Im Zuge der Diskussionen um die Ausweisung von neuem Bauland stellen wir uns die Frage, warum in Kaltenweide zuletzt augenscheinlich zuerst nach neuem Bauland gesucht wurde, anstatt bebaute und versiegelte, jedoch brach liegende Flächen neu zu entwickeln oder durch die Änderung von Flächennutzungsplänen umzuwidmen.
Konkret sprechen wir die alten, verfallenden Gewächshäuser im westlichen/alten Teil von Kaltenweide, nördlich der Kananoher Strasse an. Der überwiegende Teil der Gewächshäuser wird seit Jahren nicht mehr bewirtschaftet, verfällt und wird zum Teil bereits von der Natur zurückerobert.
Städtebaulich und auch für die Anlieger ist dieses Areal sicherlich keine Augenweide und bietet bestimmt Möglichkeiten einer Neu-Entwicklung.
Uns ist nicht entgangen, dass der Eigentümer über einen längeren Zeitraum das Areal in Immobilienportalen zum Kauf angeboten hat.
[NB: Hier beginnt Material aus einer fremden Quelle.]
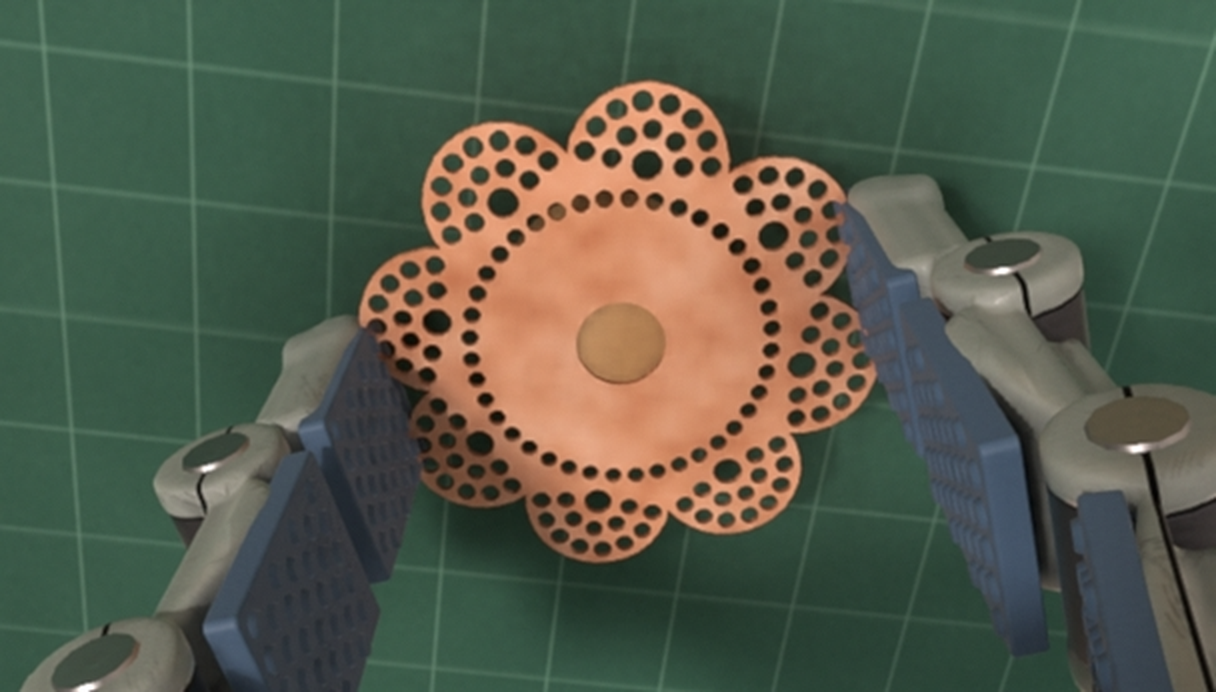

Nach unseren Informationen soll es mittlerweile sogar einen neuen Eigentümer geben, der mit seinen Wünschen einer Neu-Entwicklung der Flächen an die Verwaltung herangetreten sein soll, dabei jedoch keine positive Resonanz erhalten hat. Auch wenn wir einer Erweiterung von Kaltenweide aufgrund der nicht gelösten infrastrukturellen Probleme (https://www.buerger-fuer-kaltenweide.de/blog/bfk-v...) weiterhin ablehnend gegenüber stehen, würden wir sehr gerne verstehen, warum die Fläche an der Kananoher Strasse in Planungen der städtebaulichen Entwicklung zum Beispiel dem ISEK nicht mit einbezogen wurden und Gespräche mit dem Eigentümer über die Neu-Entwicklung der Flächen nicht erfolgreich verlaufen sind.
Was spricht gegen die Neu-Entwicklung des angesprochenen Areals zur Steigerung der Attraktivität des Ortsteils Kaltenweide und der Schaffung von neuem Wohnraum ohne zusätzliche Flächen zu erschließen und weitere, zusätzliche Flächenversiegelungen vorzunehmen?
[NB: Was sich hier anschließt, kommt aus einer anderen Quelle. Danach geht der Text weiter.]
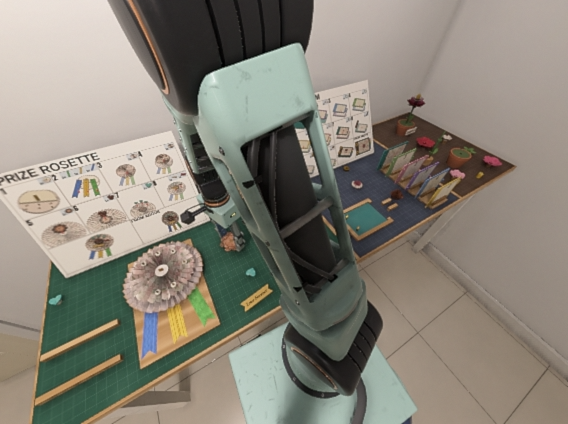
Sofern eine Änderung des Flächennutzungsplans nicht möglich ist, welche Möglichkeiten hat die Verwaltung der Stadt Langenhagen, den/die Eigentümer des Areals dahingehend zu bewegen, die Ruinen zu entfernen und das Areal zu renaturieren?
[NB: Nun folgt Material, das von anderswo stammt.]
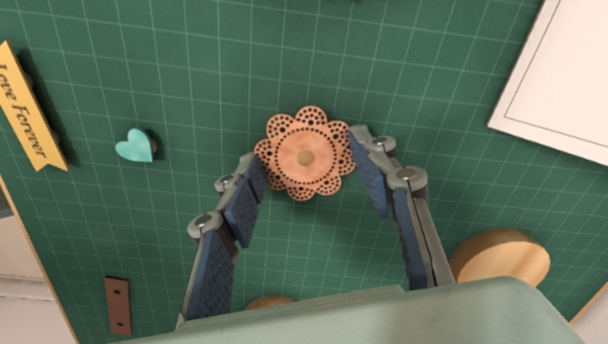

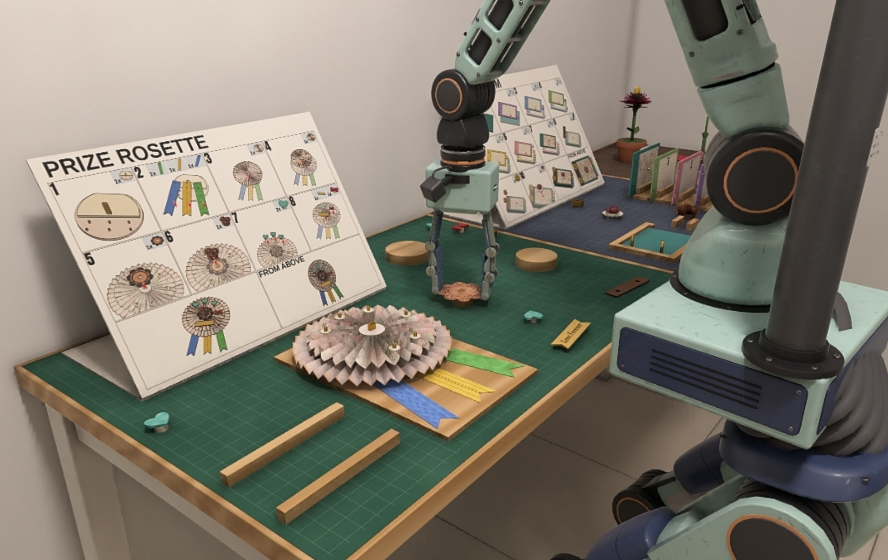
Wir wären sehr gerne mit Ihnen in den persönlichen Dialog getreten und hatten geplant, Sie zu einer unserer nächsten Vereinssitzung einzuladen. Aufgrund der aktuellen Situation rund um die COVID-19 Epidemie, mussten auch wir leider auf unbestimmte Zeit unsere Sitzungen absagen.
Wir würden uns sehr freuen, wenn Sie uns unsere Fragen schriftlich beantworten könnten und wir den persönlichen Dialog nachholen, wenn die Lage es wieder zulässt.
Noch ein Wort zu dem von uns gewählten Verteiler: Wir vom Verein 'Bürger für Kaltenweide' arbeiten in jeglicher Form transparent, nicht nur in Richtung unserer Mitglieder, sondern auch darüber hinaus. Da in dem von uns angesprochenen Anliegen letztendlich auch der Ortsrat Kaltenweide sowie die Mitglieder des Rates der Stadt Langenhagen in eventuelle Entscheidungen einbezogen werden (müssen), haben wir den Verteiler entsprechend gewählt."